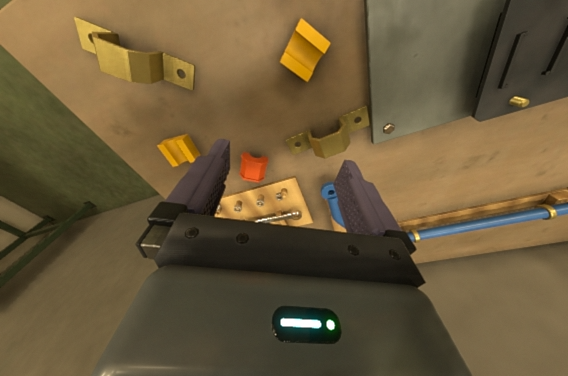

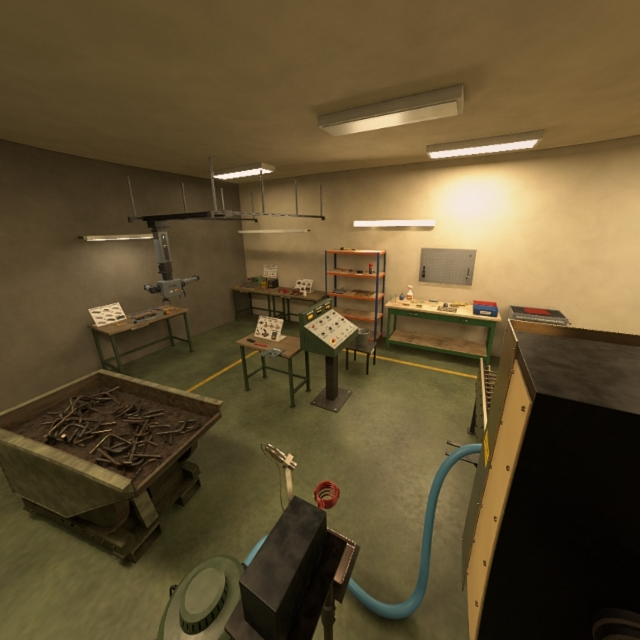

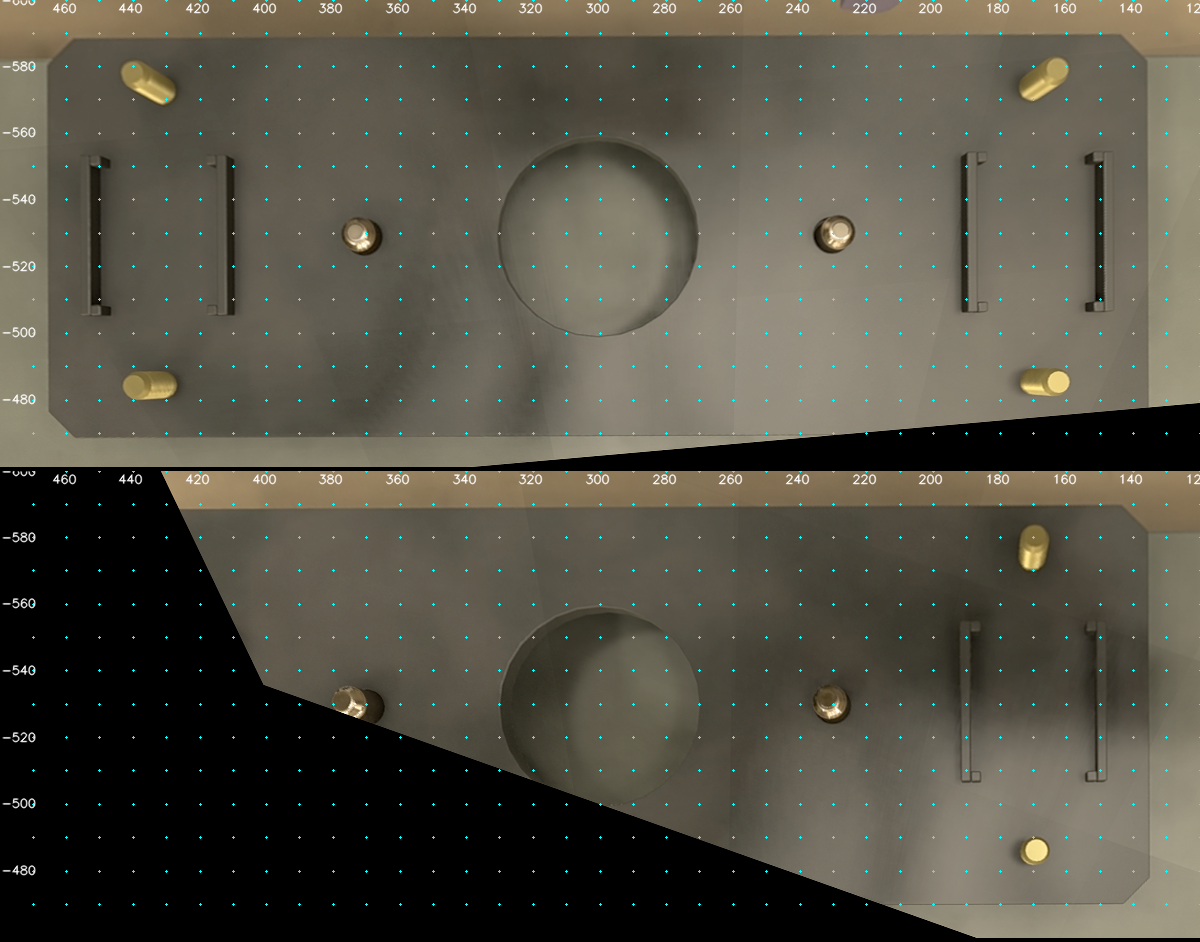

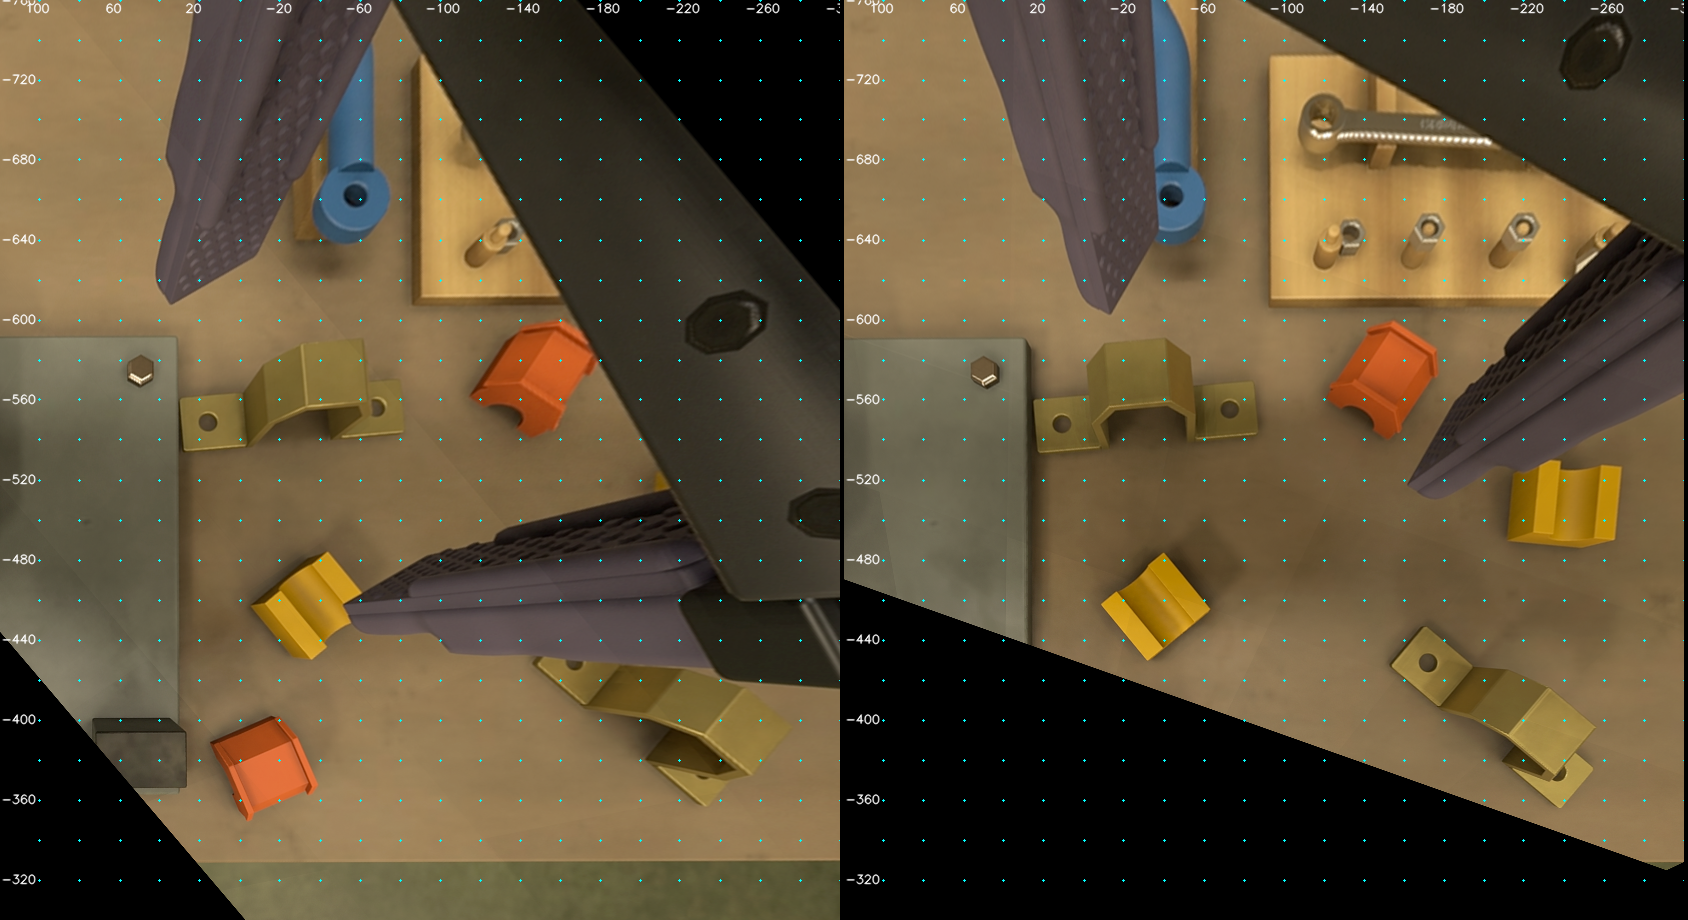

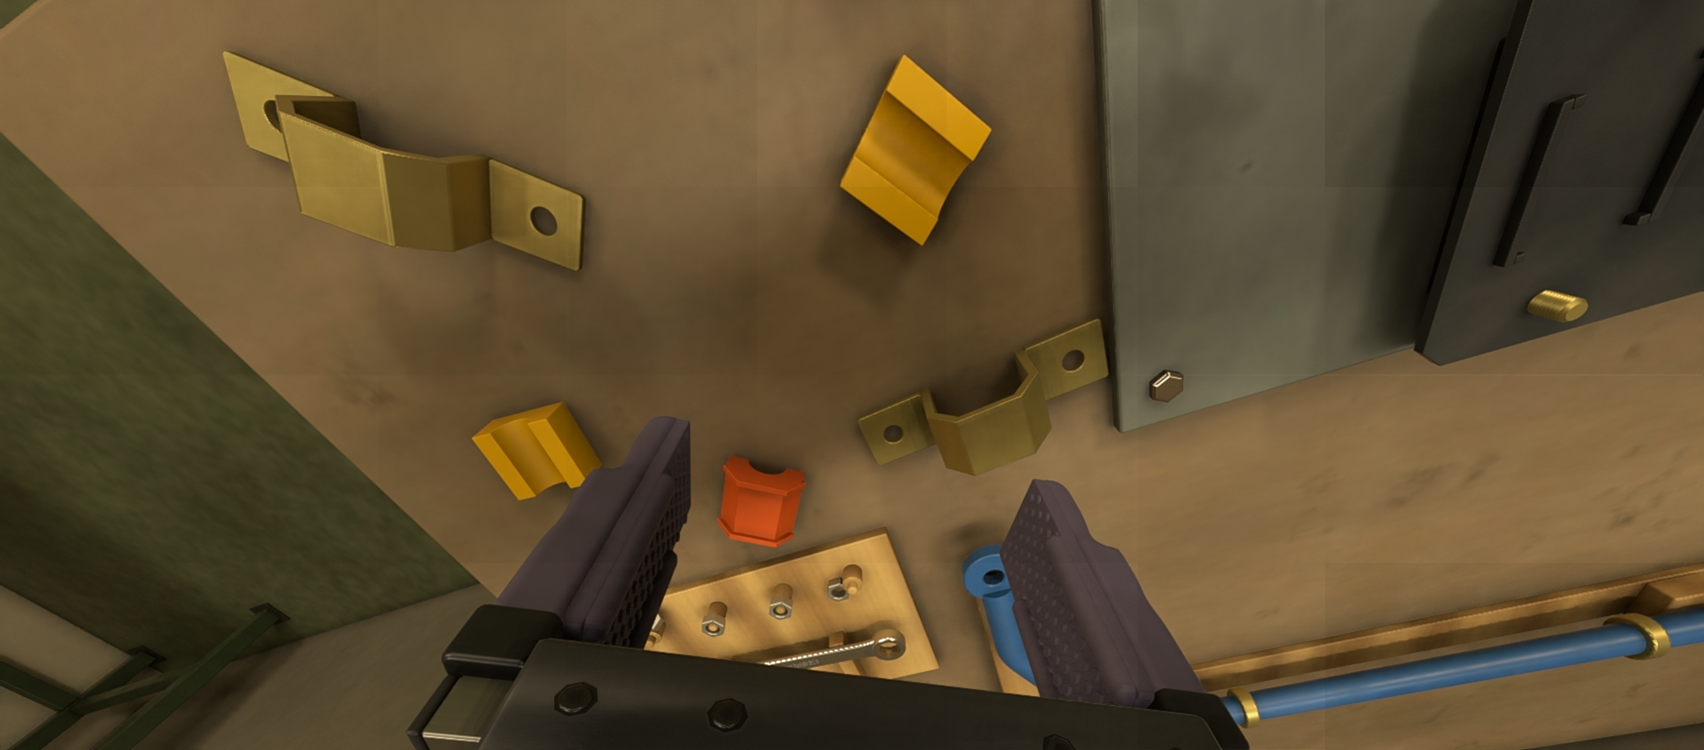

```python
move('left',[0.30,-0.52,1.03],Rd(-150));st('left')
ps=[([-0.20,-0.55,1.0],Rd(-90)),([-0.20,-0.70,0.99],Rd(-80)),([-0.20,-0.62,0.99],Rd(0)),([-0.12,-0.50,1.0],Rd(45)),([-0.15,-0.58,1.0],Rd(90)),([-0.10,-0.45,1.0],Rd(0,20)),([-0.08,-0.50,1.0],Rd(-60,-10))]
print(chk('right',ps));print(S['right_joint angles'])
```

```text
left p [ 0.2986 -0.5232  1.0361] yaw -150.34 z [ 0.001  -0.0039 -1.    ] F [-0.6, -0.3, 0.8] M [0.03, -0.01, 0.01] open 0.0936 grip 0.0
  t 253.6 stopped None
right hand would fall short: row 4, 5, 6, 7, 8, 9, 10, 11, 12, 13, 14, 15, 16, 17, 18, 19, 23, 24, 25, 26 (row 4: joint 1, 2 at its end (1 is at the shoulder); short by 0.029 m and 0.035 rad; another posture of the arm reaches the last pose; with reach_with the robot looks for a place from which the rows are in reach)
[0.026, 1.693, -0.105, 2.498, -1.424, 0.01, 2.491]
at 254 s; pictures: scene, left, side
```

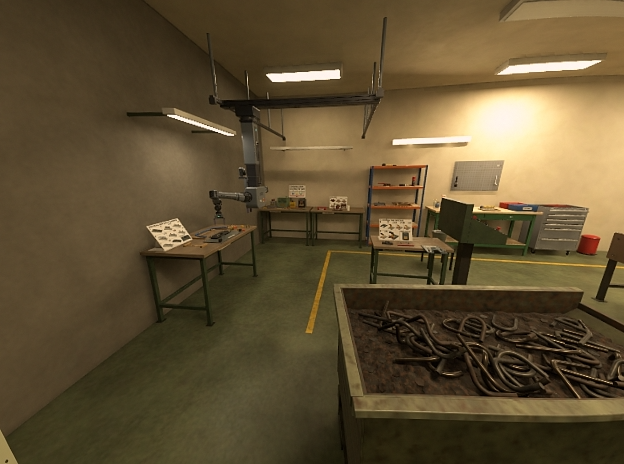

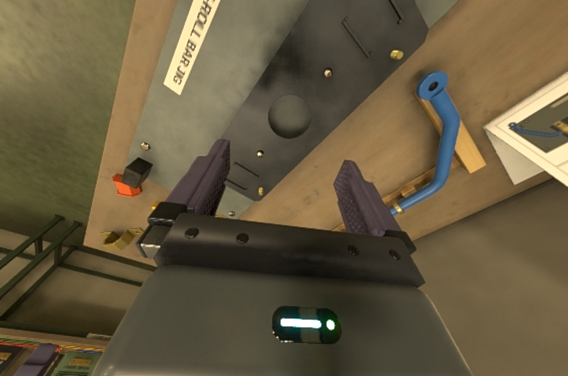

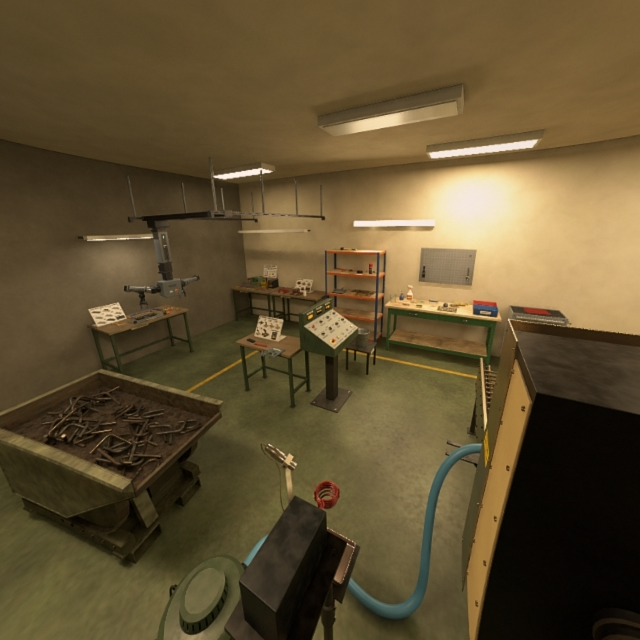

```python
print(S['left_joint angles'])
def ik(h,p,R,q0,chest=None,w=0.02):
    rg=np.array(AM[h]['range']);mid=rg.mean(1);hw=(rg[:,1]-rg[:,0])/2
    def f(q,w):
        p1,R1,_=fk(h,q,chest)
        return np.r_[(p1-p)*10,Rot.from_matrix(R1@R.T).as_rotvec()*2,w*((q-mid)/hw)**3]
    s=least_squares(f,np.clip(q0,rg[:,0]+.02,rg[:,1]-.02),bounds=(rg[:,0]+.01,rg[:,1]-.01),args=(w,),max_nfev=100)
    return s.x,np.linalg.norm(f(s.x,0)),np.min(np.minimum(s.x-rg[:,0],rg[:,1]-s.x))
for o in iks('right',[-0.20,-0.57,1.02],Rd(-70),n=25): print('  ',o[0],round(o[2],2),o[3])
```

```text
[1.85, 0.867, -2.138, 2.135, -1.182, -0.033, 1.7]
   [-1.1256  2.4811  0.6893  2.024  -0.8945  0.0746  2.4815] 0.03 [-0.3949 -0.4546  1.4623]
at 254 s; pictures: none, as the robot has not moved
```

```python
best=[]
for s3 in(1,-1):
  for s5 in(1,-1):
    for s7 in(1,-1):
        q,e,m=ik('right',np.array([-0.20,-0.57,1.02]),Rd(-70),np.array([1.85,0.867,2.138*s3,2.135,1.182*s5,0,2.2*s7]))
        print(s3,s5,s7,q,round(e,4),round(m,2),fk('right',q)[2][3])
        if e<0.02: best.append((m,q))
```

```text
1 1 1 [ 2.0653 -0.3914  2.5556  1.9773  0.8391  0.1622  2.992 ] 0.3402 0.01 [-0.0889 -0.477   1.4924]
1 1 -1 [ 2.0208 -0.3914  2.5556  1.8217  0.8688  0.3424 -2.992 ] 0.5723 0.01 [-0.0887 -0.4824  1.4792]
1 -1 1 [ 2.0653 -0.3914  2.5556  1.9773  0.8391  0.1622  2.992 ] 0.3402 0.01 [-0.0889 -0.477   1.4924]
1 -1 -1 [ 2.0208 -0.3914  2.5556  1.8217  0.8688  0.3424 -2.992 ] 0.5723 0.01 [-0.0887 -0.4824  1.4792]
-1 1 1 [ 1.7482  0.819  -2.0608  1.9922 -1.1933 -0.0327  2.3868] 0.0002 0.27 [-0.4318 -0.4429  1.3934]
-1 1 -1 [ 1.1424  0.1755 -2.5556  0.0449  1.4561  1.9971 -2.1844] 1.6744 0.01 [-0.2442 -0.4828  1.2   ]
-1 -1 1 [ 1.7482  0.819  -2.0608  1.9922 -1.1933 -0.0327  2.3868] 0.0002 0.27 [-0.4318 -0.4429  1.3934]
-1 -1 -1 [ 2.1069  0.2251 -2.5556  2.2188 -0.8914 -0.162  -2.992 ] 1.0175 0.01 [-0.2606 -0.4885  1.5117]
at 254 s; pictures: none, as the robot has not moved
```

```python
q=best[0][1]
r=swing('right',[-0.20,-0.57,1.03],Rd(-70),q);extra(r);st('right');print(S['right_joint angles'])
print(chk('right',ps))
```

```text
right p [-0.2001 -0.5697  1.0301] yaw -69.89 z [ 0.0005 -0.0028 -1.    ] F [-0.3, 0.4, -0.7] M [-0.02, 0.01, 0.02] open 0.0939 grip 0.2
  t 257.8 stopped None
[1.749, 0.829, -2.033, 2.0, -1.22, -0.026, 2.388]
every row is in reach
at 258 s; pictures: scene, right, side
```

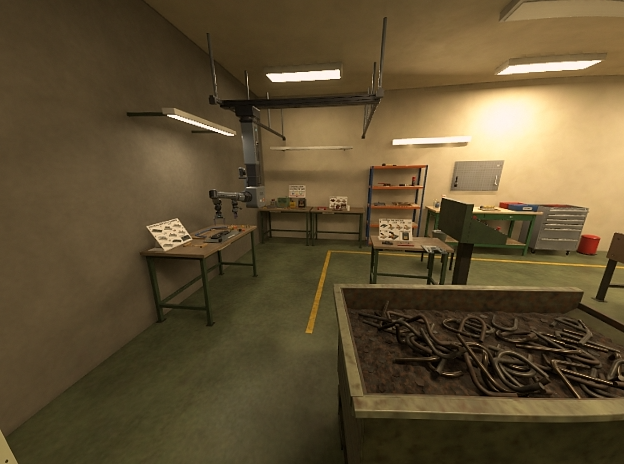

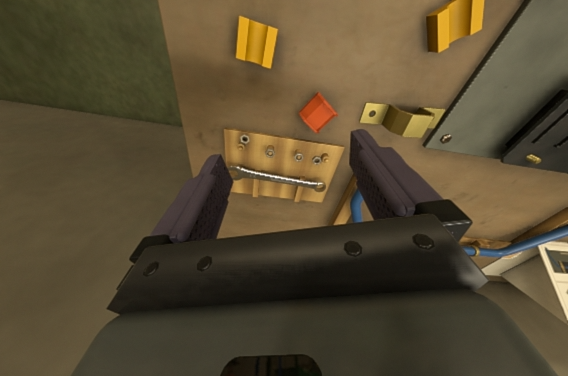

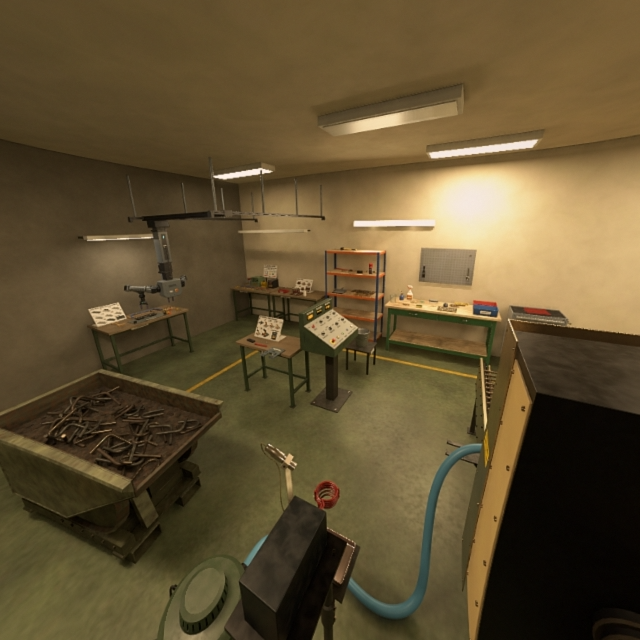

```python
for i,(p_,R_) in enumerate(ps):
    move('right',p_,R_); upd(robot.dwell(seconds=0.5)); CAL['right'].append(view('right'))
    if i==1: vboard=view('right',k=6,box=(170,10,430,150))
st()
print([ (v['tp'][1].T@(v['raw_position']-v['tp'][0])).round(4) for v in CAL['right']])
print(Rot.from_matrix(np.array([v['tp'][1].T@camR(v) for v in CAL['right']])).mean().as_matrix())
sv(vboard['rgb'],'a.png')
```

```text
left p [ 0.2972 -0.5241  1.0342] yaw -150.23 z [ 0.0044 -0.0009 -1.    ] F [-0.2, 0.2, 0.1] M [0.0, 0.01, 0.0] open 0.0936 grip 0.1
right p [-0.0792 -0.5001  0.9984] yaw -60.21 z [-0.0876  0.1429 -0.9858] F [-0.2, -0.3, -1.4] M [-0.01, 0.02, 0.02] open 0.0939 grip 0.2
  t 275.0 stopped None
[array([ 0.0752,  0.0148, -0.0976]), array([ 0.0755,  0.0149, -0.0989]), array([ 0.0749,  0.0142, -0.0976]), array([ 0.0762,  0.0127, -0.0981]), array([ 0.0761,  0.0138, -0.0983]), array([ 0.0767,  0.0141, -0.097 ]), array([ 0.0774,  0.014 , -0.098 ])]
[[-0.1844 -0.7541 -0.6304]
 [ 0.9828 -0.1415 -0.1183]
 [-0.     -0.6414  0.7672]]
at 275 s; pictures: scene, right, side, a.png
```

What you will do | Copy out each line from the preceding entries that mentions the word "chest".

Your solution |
def ik(h,p,R,q0,chest=None,w=0.02):
        p1,R1,_=fk(h,q,chest)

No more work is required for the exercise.